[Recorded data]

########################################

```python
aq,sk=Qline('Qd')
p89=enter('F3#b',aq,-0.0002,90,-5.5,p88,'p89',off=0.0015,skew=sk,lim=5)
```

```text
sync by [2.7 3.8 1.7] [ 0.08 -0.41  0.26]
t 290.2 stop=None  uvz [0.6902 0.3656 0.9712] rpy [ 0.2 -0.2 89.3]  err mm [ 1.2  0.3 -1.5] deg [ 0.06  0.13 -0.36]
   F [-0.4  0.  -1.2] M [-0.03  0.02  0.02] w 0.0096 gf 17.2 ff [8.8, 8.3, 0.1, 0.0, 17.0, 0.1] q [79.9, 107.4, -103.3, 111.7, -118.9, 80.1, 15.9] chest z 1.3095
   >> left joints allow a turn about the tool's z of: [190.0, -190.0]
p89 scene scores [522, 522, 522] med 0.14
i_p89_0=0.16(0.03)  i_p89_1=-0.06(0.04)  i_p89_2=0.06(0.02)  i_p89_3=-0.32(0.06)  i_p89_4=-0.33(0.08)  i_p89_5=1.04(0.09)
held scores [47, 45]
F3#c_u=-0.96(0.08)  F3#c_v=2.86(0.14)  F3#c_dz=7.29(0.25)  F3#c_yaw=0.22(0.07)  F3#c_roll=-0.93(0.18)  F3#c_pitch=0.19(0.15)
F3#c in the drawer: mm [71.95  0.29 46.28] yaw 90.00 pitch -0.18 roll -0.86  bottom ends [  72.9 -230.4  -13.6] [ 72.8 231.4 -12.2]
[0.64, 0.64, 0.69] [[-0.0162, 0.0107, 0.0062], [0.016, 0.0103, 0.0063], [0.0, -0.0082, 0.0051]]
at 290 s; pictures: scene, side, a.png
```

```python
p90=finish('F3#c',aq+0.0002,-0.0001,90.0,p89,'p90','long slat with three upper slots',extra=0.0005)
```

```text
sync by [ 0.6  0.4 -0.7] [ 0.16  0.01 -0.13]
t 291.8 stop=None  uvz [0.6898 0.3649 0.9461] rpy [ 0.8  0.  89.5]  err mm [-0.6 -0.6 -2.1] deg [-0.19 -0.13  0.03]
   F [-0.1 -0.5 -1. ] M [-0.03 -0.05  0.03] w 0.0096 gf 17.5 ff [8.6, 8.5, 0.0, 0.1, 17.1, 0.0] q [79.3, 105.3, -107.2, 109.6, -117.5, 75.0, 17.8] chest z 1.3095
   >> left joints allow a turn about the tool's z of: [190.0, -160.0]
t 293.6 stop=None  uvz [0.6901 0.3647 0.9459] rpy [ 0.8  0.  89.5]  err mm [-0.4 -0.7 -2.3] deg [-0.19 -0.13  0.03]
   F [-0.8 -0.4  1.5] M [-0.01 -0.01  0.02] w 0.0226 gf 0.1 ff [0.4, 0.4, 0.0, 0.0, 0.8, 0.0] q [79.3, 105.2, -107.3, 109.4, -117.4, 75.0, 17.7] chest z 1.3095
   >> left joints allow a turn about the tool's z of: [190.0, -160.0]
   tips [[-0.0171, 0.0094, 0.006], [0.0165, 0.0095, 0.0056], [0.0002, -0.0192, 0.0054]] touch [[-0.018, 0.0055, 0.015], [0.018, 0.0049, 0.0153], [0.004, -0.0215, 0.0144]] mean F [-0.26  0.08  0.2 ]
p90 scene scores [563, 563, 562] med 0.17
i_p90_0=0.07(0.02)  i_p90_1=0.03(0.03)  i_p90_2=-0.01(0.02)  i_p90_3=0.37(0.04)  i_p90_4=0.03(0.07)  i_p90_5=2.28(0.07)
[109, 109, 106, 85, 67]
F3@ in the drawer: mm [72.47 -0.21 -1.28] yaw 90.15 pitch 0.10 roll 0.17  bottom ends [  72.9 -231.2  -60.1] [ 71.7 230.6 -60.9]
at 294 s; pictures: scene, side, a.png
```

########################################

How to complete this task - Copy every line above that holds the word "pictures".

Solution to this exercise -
at 290 s; pictures: scene, side, a.png
at 294 s; pictures: scene, side, a.png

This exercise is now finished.